I am implementing the PLS-DA method presented here on a data set and I am trying to understand the procedure; and whether there is anything conceptually wrong in my steps.
- I start with $188 \times 528 $ matrix $X$, where I have 188 samples and 465 features. I have a response variable $Y$ of length 188 comprised of ones and twos corresponding to class labels.
- I do PCA analysis on the dataset and find that there are only 187 non-zero eigenvalues. Next I project the data (i.e $X$) down into this 187 dimensional space using the loading vectors as a dimension reduction step to get $X'$.
- Now I use the Wilks lambda criterion to select 20 of these transformed features (out of 187 since $X'$ has size $188 \times 187$) that are most discriminatory (with respect to class membership) and then delete the other 167 columns. This gives me $\tilde X$.
- Now I split the data set into half for training, and half for testing, the do the PLS-DA routine.
I get really good results here following the procedure that I have not yet been able to achieve with other methods (SVMs,kernel-SVM, etc).
My concern here arises because both PLS and PCA are used for dimension reduction I am not sure if I am doing something wrong by mixing these techniques.

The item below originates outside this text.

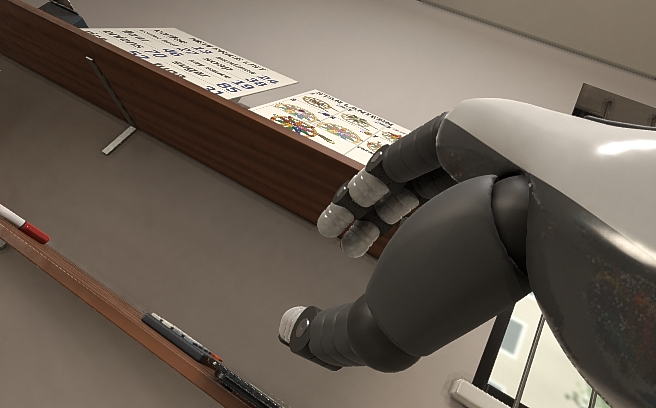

Particularly, I started investigating whether using Wilks criterion on the whole data set was what was giving very good results, so I started using the criterion on just the training set (and then deleting the unwanted columns from both training and testing sets). The results markedly dropped; so indeed the Wilks criterion was overfitting to the structure of the complete data set.
But what was more interesting is that the PLS algorithm started failing when I started increasing the size of my training set (as a proportion of the complete data) to about 80%. Further it fails only when using Wilks criterion for feature selection; and it does not always fail, in say 3 tries out of 10, the script goes through.
Can someone (1) confirm that there is nothing theoretically wrong with using PCA for dimension reduction followed by PLS-DA on the transformed features for classification, (2) confirm that using Wilks criterion for feature selection in the transformed space is a valid approach (3) hint/speculate as to why PLS-DA fails when used in conjunction with Wilks criterion, in some cases.